Gina Miles

Personal information
- Born: November 27, 1973 (age 52) San Francisco, California, U.S.

Medal record
Equestrian
Representing United States
Olympic Games
| Silver medal – second place | 2008 Beijing | Individual eventing |
Pan American Games
| Gold medal – first place | 2007 Rio de Janeiro | Team eventing |
| Silver medal – second place | 2007 Rio de Janeiro | Individual eventing |

= Gina Miles =

American equestrian

Gina Miles (born November 27, 1973) is an American eventing rider. Riding McKinlaigh, owned by Thom Schulz and Laura Coats, Miles won a silver medal in individual eventing at the 2008 Summer Olympics.

==Early life==
She was born November 27, 1973, in San Francisco, California. Miles attended the 1984 Olympics in Los Angeles, California, which is where she got her dream of competing herself. In particular, she dreamed of competing in the Three-Day Eventing event. She started teaching when she was 15.

==Career==
Miles began riding McKinlaigh in 2000. In 2002, she competed with him in the Rolex Kentucky Three Day Event and went on to place in the top 25 in the World Equestrian Games Also in 2002, she attended the World Equestrian Games in Jerez, Spain, in order to represent the U.S. she In 2003, she won the World Cup Final bronze medal.

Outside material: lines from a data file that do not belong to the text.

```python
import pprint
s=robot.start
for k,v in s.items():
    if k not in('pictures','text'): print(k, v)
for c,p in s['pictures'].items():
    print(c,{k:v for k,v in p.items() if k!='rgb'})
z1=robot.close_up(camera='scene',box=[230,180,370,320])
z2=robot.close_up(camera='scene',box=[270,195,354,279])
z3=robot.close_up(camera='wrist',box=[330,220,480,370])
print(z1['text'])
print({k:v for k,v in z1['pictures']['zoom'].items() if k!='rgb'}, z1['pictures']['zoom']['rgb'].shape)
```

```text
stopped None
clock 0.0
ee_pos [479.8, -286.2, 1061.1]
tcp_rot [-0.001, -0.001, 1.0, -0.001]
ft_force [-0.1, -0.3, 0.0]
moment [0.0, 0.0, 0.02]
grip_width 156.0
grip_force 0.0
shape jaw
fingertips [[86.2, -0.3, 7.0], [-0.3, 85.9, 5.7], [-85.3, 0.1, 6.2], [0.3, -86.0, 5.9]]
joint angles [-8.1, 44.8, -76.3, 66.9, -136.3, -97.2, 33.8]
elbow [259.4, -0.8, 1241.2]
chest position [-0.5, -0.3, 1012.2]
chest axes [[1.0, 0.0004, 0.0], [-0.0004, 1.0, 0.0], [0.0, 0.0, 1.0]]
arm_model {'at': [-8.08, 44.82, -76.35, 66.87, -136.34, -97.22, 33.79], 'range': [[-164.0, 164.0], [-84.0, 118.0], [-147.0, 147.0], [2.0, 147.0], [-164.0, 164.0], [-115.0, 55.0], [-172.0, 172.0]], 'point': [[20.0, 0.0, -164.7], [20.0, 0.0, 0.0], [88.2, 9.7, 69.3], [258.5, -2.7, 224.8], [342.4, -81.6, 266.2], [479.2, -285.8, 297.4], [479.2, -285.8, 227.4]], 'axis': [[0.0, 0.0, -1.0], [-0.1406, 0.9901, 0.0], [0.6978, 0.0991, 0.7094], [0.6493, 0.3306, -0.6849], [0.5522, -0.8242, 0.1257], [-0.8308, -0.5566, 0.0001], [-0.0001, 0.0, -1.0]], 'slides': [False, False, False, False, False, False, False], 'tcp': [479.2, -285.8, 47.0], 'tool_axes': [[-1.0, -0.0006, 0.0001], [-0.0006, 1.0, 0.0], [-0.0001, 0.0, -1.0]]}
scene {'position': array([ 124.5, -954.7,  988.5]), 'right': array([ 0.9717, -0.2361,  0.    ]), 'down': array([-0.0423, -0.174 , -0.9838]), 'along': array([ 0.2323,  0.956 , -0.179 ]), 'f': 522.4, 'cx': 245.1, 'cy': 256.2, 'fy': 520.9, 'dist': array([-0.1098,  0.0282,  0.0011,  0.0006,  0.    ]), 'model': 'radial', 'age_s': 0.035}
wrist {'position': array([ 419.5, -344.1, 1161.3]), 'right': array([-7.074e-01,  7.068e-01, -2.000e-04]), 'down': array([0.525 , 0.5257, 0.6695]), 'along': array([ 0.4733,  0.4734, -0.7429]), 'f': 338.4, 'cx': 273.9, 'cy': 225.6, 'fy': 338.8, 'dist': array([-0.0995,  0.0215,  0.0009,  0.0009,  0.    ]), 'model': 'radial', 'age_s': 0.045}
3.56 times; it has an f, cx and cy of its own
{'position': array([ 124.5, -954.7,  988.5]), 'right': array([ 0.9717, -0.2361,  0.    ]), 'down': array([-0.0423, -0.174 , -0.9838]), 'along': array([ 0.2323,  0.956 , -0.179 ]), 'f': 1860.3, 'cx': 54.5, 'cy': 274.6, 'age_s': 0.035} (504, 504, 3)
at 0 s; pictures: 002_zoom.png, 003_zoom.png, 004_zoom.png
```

In 2007, she and McKinlaigh won the individual bronze medal and the team gold in eventing at the Pan American Games. They competed in the 2008 Olympic Games in Beijing, winning individual silver in Three-Day Eventing.

After the Olympics, Miles spent her time giving back to the equestrian community. She trained other riders through her own facility in Danville, California, Gold Medal Equestrian. She accepted all ages in eventing, show jumping, and dressage. As a former Pony club examiner, she also had her own riding center.

In 2015, McKinlaigh was inducted into the United States Eventing Association (USEA) Hall of Fame.

==Horse==
The horse who won the events: McKinlaigh, Irish Sport horse liver-chestnut gelding by Highland King and out of Kilcumney Hostess. Owned by Gina Miles, Thomas Schulz, and Laura Coats.

==Personal==
Miles resides in Templeton , California. Miles was previously married to Morgan Miles and they share two children. She gives clinics to aspiring riders and trains horses for eventing. at her facility in Templeton.